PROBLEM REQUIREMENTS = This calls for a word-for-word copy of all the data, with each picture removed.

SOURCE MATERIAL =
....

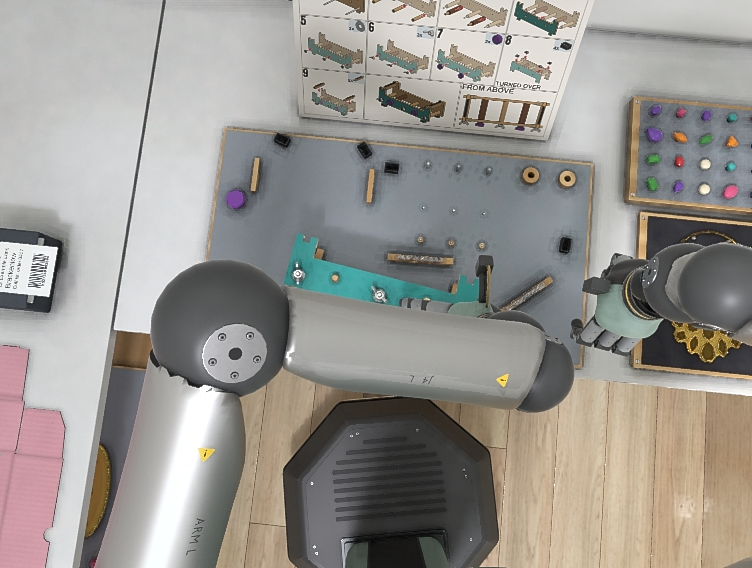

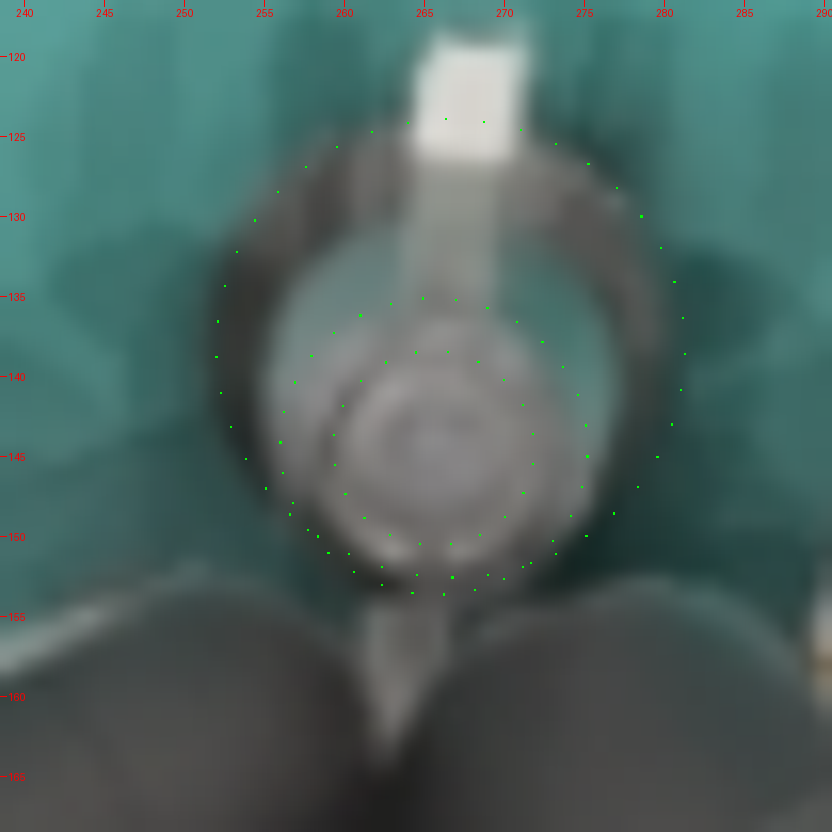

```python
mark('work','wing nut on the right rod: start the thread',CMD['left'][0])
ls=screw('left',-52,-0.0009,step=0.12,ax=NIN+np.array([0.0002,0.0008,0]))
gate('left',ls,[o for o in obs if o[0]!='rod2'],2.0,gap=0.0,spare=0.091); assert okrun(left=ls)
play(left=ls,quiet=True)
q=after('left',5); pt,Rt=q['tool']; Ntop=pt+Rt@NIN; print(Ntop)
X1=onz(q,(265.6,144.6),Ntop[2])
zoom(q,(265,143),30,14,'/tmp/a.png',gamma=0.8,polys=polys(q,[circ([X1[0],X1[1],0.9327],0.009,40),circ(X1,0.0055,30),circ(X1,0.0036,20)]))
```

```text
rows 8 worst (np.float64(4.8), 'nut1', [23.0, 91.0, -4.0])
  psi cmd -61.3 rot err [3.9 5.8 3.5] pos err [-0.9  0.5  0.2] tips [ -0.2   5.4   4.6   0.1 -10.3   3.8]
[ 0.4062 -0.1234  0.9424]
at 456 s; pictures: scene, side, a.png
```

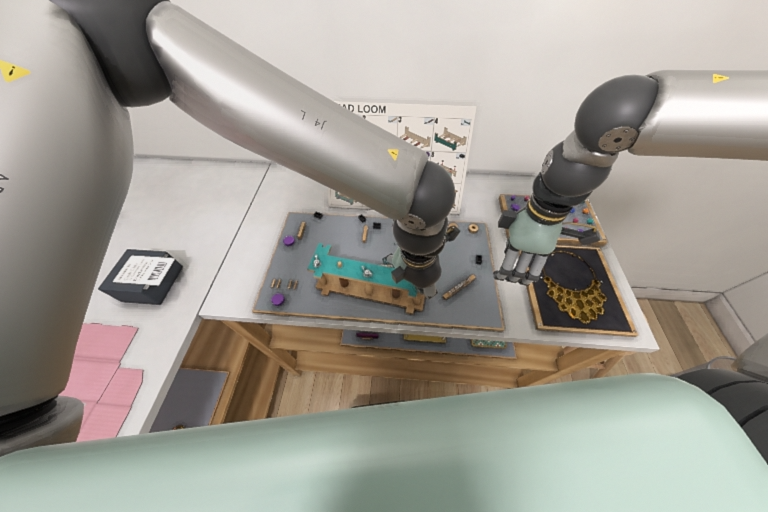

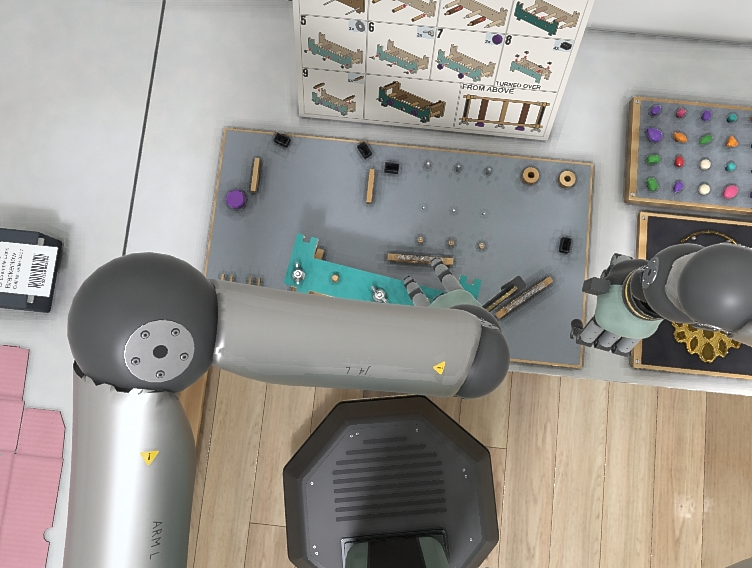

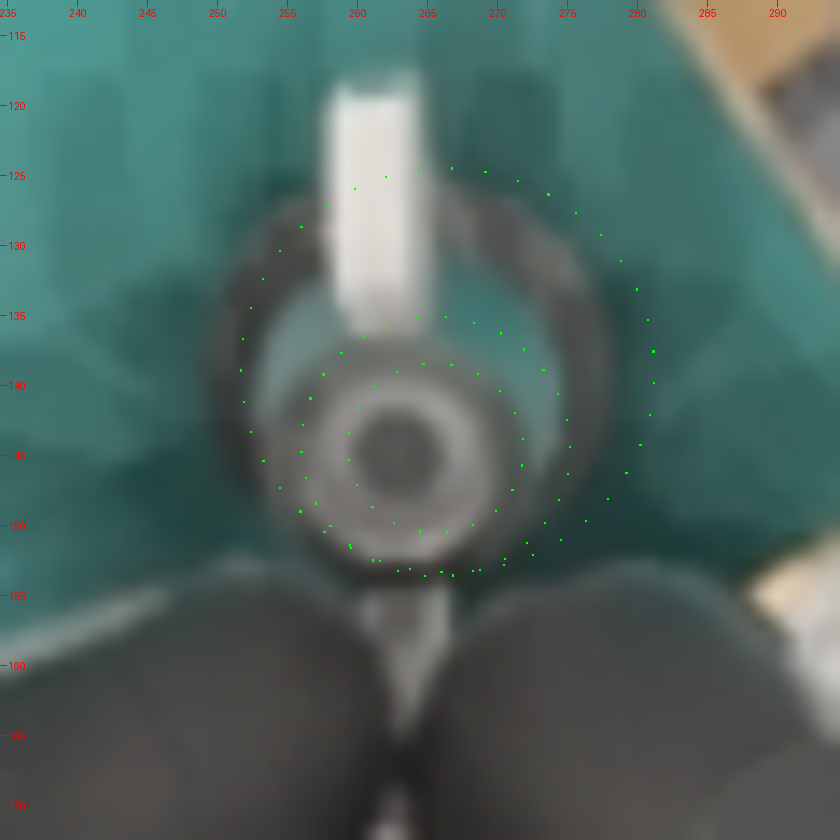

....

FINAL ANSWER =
```python
mark('work','wing nut on the right rod: start the thread',CMD['left'][0])
ls=screw('left',-52,-0.0009,step=0.12,ax=NIN+np.array([0.0002,0.0008,0]))
gate('left',ls,[o for o in obs if o[0]!='rod2'],2.0,gap=0.0,spare=0.091); assert okrun(left=ls)
play(left=ls,quiet=True)
q=after('left',5); pt,Rt=q['tool']; Ntop=pt+Rt@NIN; print(Ntop)
X1=onz(q,(265.6,144.6),Ntop[2])
zoom(q,(265,143),30,14,'/tmp/a.png',gamma=0.8,polys=polys(q,[circ([X1[0],X1[1],0.9327],0.009,40),circ(X1,0.0055,30),circ(X1,0.0036,20)]))
```

```text
rows 8 worst (np.float64(4.8), 'nut1', [23.0, 91.0, -4.0])
  psi cmd -61.3 rot err [3.9 5.8 3.5] pos err [-0.9  0.5  0.2] tips [ -0.2   5.4   4.6   0.1 -10.3   3.8]
[ 0.4062 -0.1234  0.9424]
at 456 s; pictures: scene, side, a.png
```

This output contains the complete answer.